- Connecting with Peninsula people for Jesus

We begin October with the start of Day Light Saving! 

For the Christian Church this time continues to be the Season after Pentecost, which began on June 11 and we find ourselves in the middle of the wilderness with the people of Israel.  The people are on a spiritual journey.

Recently I came across a book entitled SOULSTICE by Sharonne Price.  She says:

The book is called “Soulstice” because the solstice is the perceived “turning point” of the seasons – a time of approaching change.  The metaphor of season enables us to accept that everything has its time and that strength may actually be in letting go.  It also helps us see life with its redemptive rhythms and the great ecology of the spirit in human lives.

Everyone works through the dilemmas of identity, meaning, love and trust in their lives, whatever their views about God might be.  I wrote Soulstice about journeys because it is such a common metaphor for life – while it may be overused in this way, it’s a term that many can easily identify with.

In Soulstice, I identify four journeys of the soul – Exploration, the Heroic Journey, Pilgrimage and the Journey Home.
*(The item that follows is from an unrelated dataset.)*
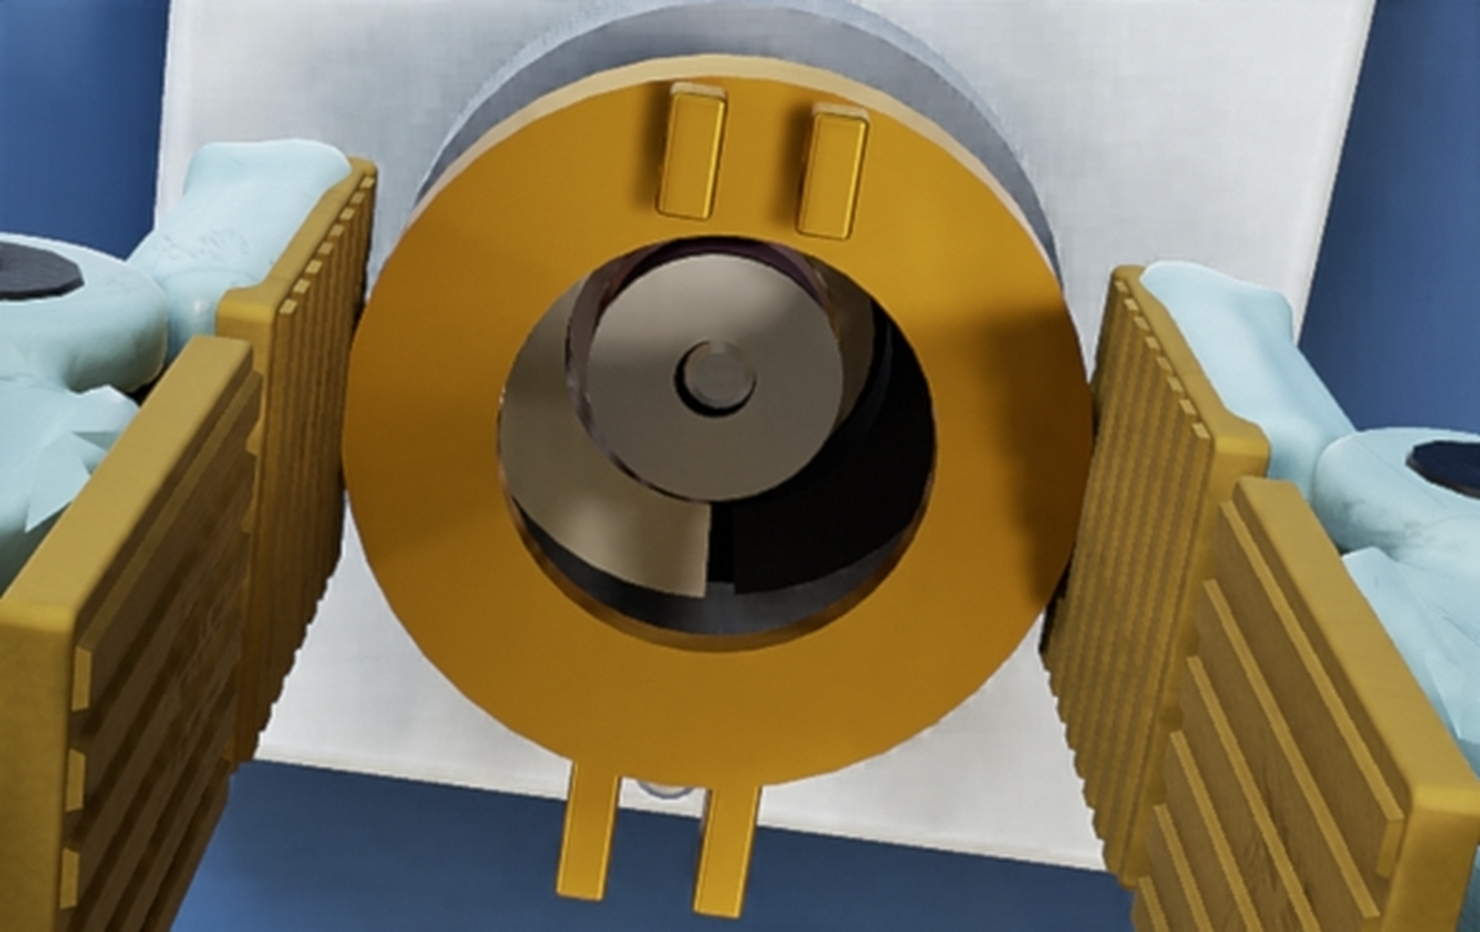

Whilst they overlap, each of them requires a different stance from the traveller, even a different goal. Sometimes we have not thought about what sort of a journey we are taking – we just set out. There are lessons to be gleaned from the differences in the journeys and various potholes along the way.

As for journeys, I’ve often been frustrated with Christians who have an “are we there yet?” approach to faith, or who seem to believe that the destination is all that is important. 

Life is not experienced as a formula to be discovered or a set of boxes to be ticked. It’s much more gristly and sinewy than that. It requires all the things that a great journey demands – self-knowledge, courage, hope, faith, and the gifts of grace that are bestowed on us all along the way.’

Journey with God today, journey together with others and live in moment.